Receptor-mediated methylprednisolone pharmacodynamics in rats: Steroid-induced receptor down-regulation

Several approaches to receptor down-regulation were examined to extend previous receptor/ genemediated pharmacokinetic/dynamic models of corticosteroids. Down-regulation of the glucocorticoid receptor was considered as an instantaneous event or as a gradual steroid-receptor-mediated process. Concentrations of plasma methylprednisolone, free hepatic cytosolic receptors, and the activity of hepatic tyrosine aminotransferase (TAT) enzyme were measured for 16 hr following administration of 0, 10, and 50 mg/kg methylprednisolone sodium succinate to 93 adrenalectomized rats. Receptor down-regulation was best described by a fractional decrement in the rate of return of free cytosolic glucocorticoid receptor. Predicted values for free receptor, bound receptor, nuclear bound receptor, and transfer compartments were in accord with the expected rank order values based on the high and low steroid doses.
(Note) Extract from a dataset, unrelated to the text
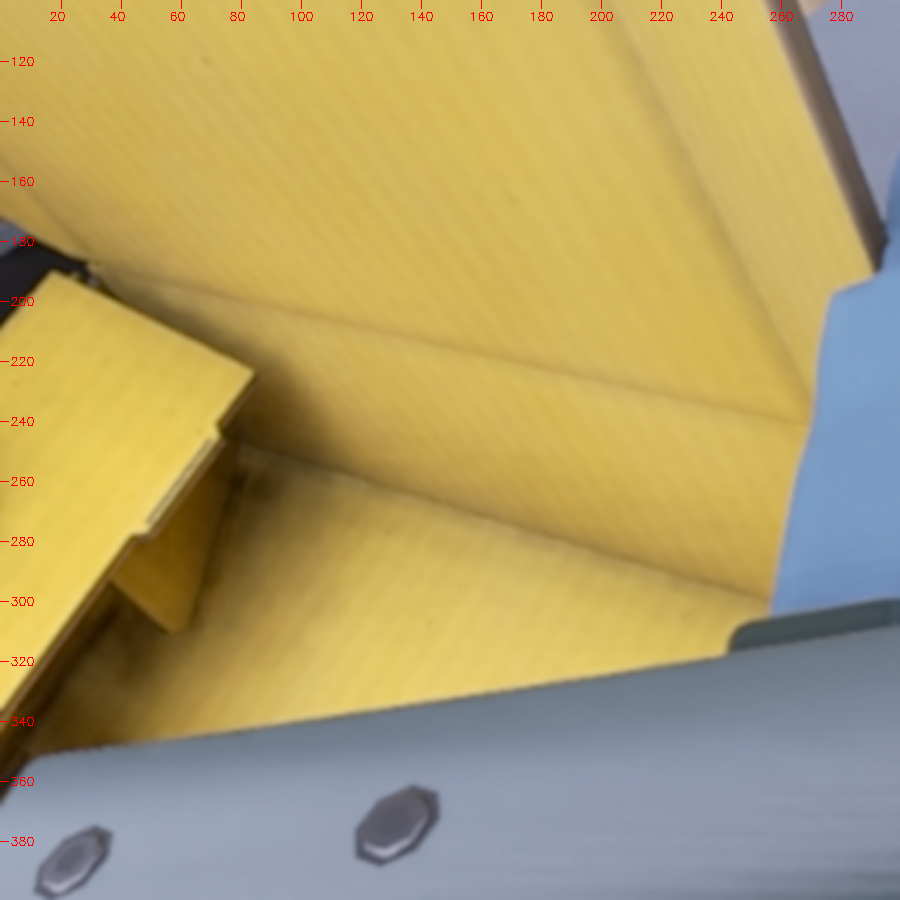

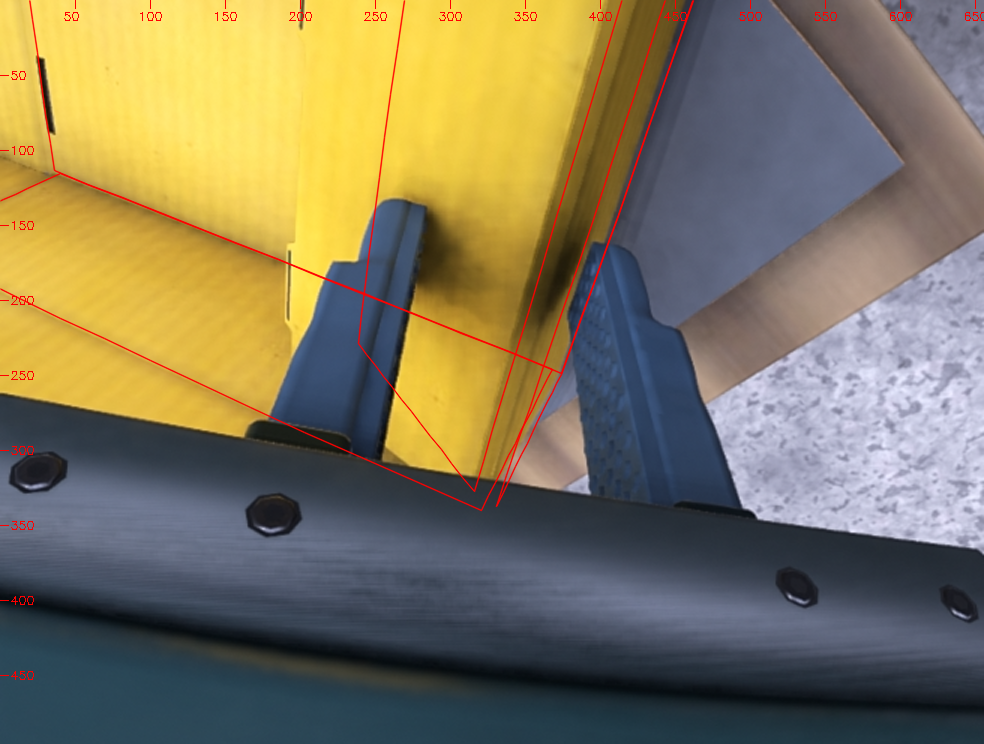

Model parameter estimates were independent of dose and described the rapid depletion of free cytosolic receptor, latephase return of cytosolic receptor to a new baseline level that was 20-40% lower than control, and the TAT induction/dissipation pattern following steroid dosing. The microscopic association and dissociation constants describing the steroidreceptor interaction were 0.23 L/nmole per hr (k_on and 4.74 hr^-1 (k_off) for methylprednisolone compared to previously obtained values of 0.20 L/nmole per hr and 15.7 hr^-1 for the related steroid prednisolone. The time course of TAT induction was similar to that observed previously for prednisolone. Efficiency of TAT induction was more closely related to steroid receptor occupancy than plasma methylprednisolone concentrations due to receptor saturability and receptor recycling.